Верный его пес Бобик шагал рядом. Собаку не интересовали ни тетерева, ни рябчики. Она была неизвестной породы. Даже искусному собаководу, разбирающемуся в собачьих делах, по-видимому, не удалось бы сказать, к какой породе она относится. Морда и уши бульдога, глаза и туловище крупной лайки, а хвост – гончей. Она могла сутками сидеть у оставленных вещей, не трогая продуктов питания. Взять охраняемое можно было только через ее труп.

– Ты что делаешь? – сказал Зимин. – Зачем мешок и сумку загрузил на Чистова?

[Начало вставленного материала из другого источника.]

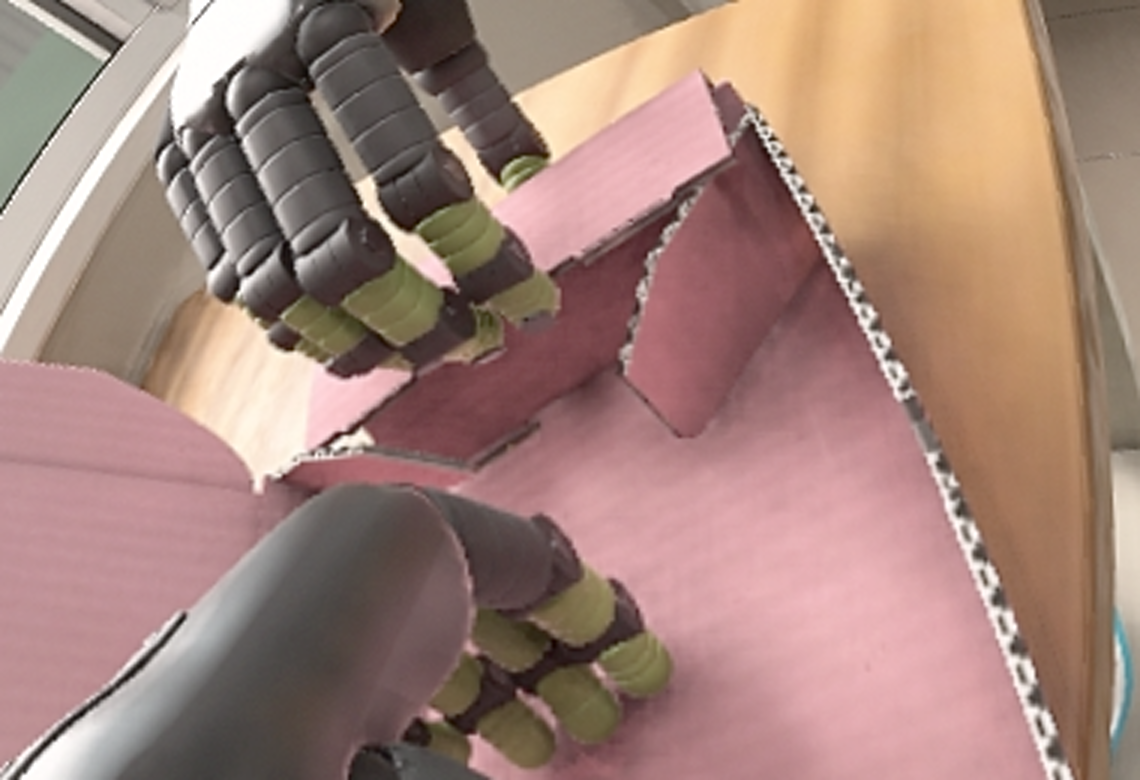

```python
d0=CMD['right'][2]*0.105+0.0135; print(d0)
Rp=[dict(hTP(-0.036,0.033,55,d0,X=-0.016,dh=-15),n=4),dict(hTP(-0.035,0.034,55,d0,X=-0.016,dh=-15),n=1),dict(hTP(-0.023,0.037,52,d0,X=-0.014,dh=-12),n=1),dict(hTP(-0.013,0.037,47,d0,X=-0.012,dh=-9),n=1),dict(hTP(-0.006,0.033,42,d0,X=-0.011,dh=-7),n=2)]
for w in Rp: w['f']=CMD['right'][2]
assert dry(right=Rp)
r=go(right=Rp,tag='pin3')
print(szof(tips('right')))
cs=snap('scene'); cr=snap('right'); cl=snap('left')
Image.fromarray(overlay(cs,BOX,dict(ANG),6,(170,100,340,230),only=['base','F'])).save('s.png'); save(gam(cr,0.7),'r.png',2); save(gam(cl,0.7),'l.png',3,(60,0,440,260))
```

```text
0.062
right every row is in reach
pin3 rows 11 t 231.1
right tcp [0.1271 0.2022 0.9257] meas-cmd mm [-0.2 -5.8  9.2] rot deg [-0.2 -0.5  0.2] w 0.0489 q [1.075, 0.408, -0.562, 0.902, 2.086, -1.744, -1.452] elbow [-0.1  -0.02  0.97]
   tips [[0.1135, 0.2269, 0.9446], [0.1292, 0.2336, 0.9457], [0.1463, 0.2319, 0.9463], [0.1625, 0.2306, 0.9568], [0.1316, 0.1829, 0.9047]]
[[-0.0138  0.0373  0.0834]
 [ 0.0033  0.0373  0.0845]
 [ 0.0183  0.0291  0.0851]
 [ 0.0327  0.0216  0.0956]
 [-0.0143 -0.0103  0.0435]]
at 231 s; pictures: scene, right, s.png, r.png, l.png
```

– В тайге не на работе, все равные, – громко ответил Каблуков. – Сети и продукты жарко тащить одному.

Зимин подошел к Чистову, попытался взять мешок с сетями. Чистов отказался отдать.

– Мешок легкий, мягкий, – сказал он. – Я его понесу.

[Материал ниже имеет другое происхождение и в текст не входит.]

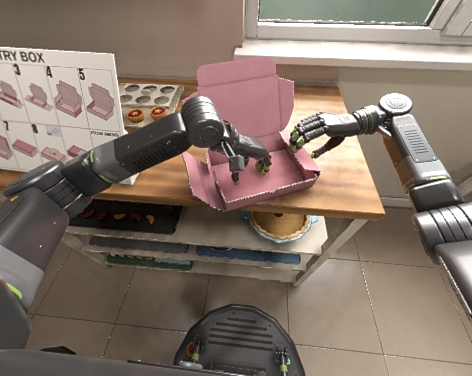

– Что я говорил, – восторжествовал Каблуков. – Прямо скажу, Чистов – правильный, наш человек, – передал ему и сумку с продуктами. – Подержи недолго, я покурю и возьму обратно.

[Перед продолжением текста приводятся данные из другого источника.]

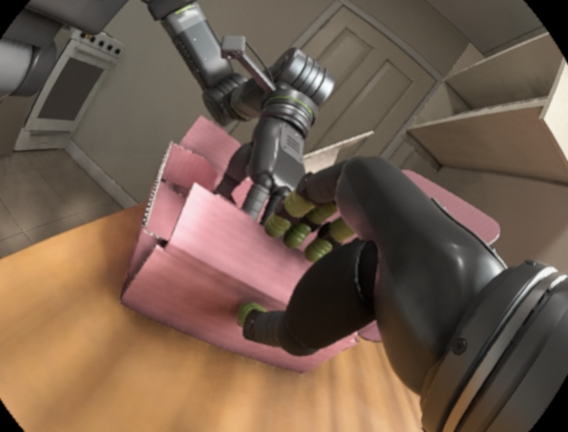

Зимину было неприятно, но он не находил выхода из создавшегося положения. «Как воспримет выходки Каблукова Чистов? – думал Зимин. – Если Каблукова упрекнуть в неправильном поведении, как он поведет себя? Может сказать: «Пошли вы своей дорогой, я и без вас обойдусь». Каблуков человек упрямый, самоуверенный. В лесу он считает себя не только равным губернатору, но и выше его».

Каблуков не спеша закурил, набрал полные легкие дыма и старался выпустить его изо рта колечками. Зимин попытался взять сумку у Чистова. Каблуков это заметил и громко сказал:

– Ульян Александрович, я покурю и возьму. Вы целый день тоже на хромых ногах.

Канава и дорога повернули под прямым углом на 180 градусов. Через полкилометра канава впадала в небольшое озеро вытянутой овальной формы, поросшее по берегам черной ольхой. Озеро соединялось естественным истоком с рекой Сережей. Весь избыток воды озеро отдавало в Сережу. Вода в озере и реке находилась на одном уровне.

– Хвостяниха, – сказал Каблуков. – Рыба в озере есть, а не ловится.

Он снял с плеча Чистова мешок с сетями и взял сумку с продуктами. Чистов не возражал, так как с лица его капал пот. Каблуков перешел исток Хвостянихи по двум переброшенным бревнам и крикнул:

– Вы, Ульян Александрович, не ходите за мной, а идите на берег реки. Я пригоню лодку.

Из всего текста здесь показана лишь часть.